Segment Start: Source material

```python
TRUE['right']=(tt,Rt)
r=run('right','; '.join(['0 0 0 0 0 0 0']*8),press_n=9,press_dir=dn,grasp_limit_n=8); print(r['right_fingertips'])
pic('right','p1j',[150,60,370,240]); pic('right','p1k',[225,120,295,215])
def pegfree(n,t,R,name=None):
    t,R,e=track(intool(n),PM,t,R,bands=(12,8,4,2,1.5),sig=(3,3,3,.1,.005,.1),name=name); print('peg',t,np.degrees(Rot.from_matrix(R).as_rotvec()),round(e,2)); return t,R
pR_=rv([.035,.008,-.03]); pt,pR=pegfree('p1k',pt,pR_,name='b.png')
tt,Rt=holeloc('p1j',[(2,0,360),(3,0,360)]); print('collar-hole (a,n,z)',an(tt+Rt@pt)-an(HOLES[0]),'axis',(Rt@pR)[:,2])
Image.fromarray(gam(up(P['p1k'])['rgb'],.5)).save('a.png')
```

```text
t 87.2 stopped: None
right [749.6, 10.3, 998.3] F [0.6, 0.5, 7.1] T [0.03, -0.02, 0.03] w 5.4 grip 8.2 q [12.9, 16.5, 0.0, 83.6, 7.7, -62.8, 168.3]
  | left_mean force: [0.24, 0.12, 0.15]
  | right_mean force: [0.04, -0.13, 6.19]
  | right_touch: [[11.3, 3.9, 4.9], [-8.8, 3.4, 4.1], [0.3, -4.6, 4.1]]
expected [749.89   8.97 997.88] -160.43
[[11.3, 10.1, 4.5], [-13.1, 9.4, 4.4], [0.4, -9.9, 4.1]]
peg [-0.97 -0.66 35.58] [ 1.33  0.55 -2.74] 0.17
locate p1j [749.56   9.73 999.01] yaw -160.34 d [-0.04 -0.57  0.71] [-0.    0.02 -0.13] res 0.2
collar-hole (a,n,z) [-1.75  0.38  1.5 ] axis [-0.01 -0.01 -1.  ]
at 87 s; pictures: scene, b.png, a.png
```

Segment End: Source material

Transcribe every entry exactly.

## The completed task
```python
TRUE['right']=(tt,Rt)
r=run('right','; '.join(['0 0 0 0 0 0 0']*8),press_n=9,press_dir=dn,grasp_limit_n=8); print(r['right_fingertips'])
pic('right','p1j',[150,60,370,240]); pic('right','p1k',[225,120,295,215])
def pegfree(n,t,R,name=None):
    t,R,e=track(intool(n),PM,t,R,bands=(12,8,4,2,1.5),sig=(3,3,3,.1,.005,.1),name=name); print('peg',t,np.degrees(Rot.from_matrix(R).as_rotvec()),round(e,2)); return t,R
pR_=rv([.035,.008,-.03]); pt,pR=pegfree('p1k',pt,pR_,name='b.png')
tt,Rt=holeloc('p1j',[(2,0,360),(3,0,360)]); print('collar-hole (a,n,z)',an(tt+Rt@pt)-an(HOLES[0]),'axis',(Rt@pR)[:,2])
Image.fromarray(gam(up(P['p1k'])['rgb'],.5)).save('a.png')
```

```text
t 87.2 stopped: None
right [749.6, 10.3, 998.3] F [0.6, 0.5, 7.1] T [0.03, -0.02, 0.03] w 5.4 grip 8.2 q [12.9, 16.5, 0.0, 83.6, 7.7, -62.8, 168.3]
  | left_mean force: [0.24, 0.12, 0.15]
  | right_mean force: [0.04, -0.13, 6.19]
  | right_touch: [[11.3, 3.9, 4.9], [-8.8, 3.4, 4.1], [0.3, -4.6, 4.1]]
expected [749.89   8.97 997.88] -160.43
[[11.3, 10.1, 4.5], [-13.1, 9.4, 4.4], [0.4, -9.9, 4.1]]
peg [-0.97 -0.66 35.58] [ 1.33  0.55 -2.74] 0.17
locate p1j [749.56   9.73 999.01] yaw -160.34 d [-0.04 -0.57  0.71] [-0.    0.02 -0.13] res 0.2
collar-hole (a,n,z) [-1.75  0.38  1.5 ] axis [-0.01 -0.01 -1.  ]
at 87 s; pictures: scene, b.png, a.png
```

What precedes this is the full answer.